Excel knows they're both dates (although I can't force them to style correctly) as the following correctly shows a date:

=DATE(YEAR(c),MONTH(c),DAY(c))  // where c = cell reference.

Is there a way, without altering the auto-generated original, to get the data?


EDIT for reference, here is my read-data method (assuming a dbAdapter is set up already -- note the DBNull doesn't come from the catch which isn't fired at all):

    public List<List<string>> GetData(string tableName, int maxColumns)
    {
        List<List<string>> rows = new List<List<string>>();

        DataSet ExcelDataSet = new DataSet();
        dbCommand.CommandText = @"SELECT * FROM [" + tableName + "]";
        dbAdapter.Fill(ExcelDataSet);

        DataTable table = ExcelDataSet.Tables[0];

        foreach (DataRow row in table.Rows)
        {
            List<string> data = new List<string>();

            for (int column = 0; column < maxColumns; column++)
            {
                try
                {
                    data.Add(row[column].ToString());
                }
                catch (Exception)
                {
                    data.Add(null);
                }
            }

            //  Stop processing at first blank row
            if ( string.IsNullOrEmpty(data[0]) ) break;
            rows.Add(data);
        }

        return rows;
    }
+2  A: 

I don't know if this will be helpful or not, but I have run into issues with Excel OLEDB code returning NULLs where I expected data and it almost always came back to a data type inference issue. Excel determines the datatype of a column based on the first x rows of data (I think x=10, could be wrong). I know you don't want to alter the file, but it might be worth trying to put the problem date style in the first 10 rows and see if it alters the behavior of your application.

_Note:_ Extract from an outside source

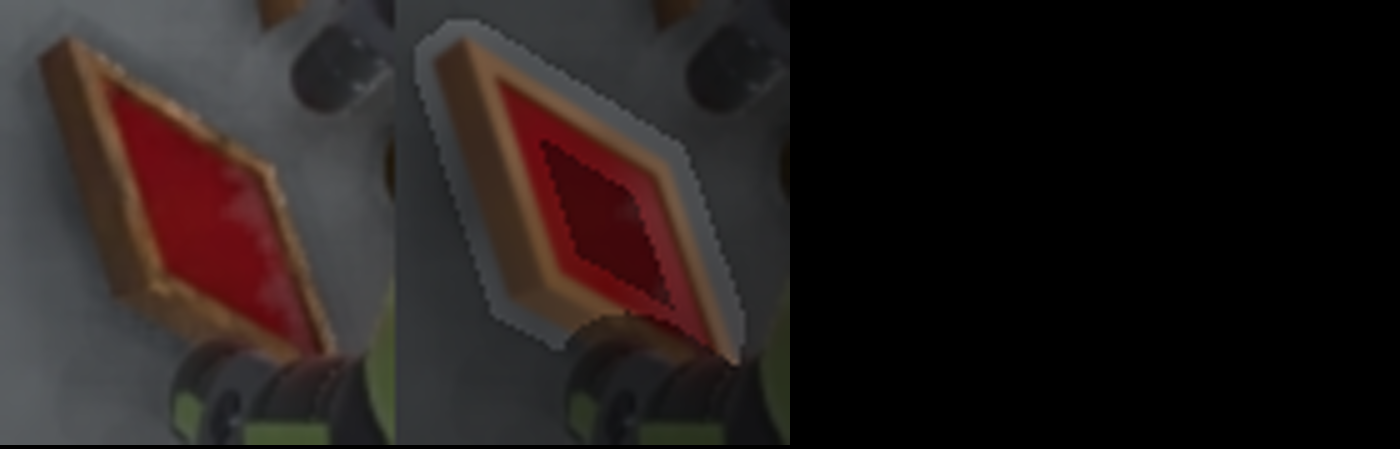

Obviously if it does fix it, then that doesn't solve your problem. The only fixes in that case that I know of are to alter the file (put something in the first 10 rows that forces it to use the correct datatype). Sorry I can't offer a better solution, but hopefully at least I am helping you figure out what's causing your issue.

Chris Shaffer
Indeed it makes a difference, as it happened the data prior to 23rd Jan used one format and the data afterwards another. Changing the order of the data still caused an error at the point the data switched over (but with the switch in the other direction). I may need to use CSV instead...
Ray Hayes
If altering the original file IS an option, you could put an obvious string value in the column (near the top), thus forcing the column to parse as string. Then convert to DateTime yourself in the code. Not the best option, but it works...
Chris Shaffer
No, not an option. I'm trying to create a reporting system to be used by non-technical people and they'll get it wrong. I switched to parsing as Csv (automating Excel for the conversion) and can, as you say, parse the text directly.